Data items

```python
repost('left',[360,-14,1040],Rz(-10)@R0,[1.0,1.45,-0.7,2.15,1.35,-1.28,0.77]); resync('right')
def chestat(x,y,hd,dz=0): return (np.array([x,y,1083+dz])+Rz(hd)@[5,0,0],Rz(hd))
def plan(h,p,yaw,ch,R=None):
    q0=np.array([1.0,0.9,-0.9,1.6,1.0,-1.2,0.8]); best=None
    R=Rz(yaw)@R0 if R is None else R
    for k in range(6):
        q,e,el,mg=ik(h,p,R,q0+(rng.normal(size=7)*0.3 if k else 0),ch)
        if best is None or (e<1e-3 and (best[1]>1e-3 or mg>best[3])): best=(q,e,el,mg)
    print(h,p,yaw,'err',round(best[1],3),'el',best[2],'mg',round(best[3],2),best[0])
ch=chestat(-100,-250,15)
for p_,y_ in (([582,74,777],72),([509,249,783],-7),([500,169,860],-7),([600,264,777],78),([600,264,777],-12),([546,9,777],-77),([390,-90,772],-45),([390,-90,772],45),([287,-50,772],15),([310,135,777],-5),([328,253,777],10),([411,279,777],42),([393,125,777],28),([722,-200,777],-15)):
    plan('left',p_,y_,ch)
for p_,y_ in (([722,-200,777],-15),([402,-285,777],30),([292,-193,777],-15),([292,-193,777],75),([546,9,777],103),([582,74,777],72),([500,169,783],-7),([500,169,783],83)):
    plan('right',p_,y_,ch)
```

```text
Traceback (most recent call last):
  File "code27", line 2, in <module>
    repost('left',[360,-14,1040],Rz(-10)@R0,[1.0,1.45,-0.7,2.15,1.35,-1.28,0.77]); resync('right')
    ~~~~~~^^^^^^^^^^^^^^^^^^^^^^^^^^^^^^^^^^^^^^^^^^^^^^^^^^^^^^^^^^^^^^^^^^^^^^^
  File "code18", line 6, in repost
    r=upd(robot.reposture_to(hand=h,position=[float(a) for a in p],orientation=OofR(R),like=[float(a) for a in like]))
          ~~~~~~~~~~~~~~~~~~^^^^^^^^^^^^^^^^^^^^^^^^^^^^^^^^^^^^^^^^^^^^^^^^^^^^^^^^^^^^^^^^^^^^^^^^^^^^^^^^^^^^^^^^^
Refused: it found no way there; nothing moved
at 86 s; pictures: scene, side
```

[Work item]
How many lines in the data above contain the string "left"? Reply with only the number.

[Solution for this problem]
3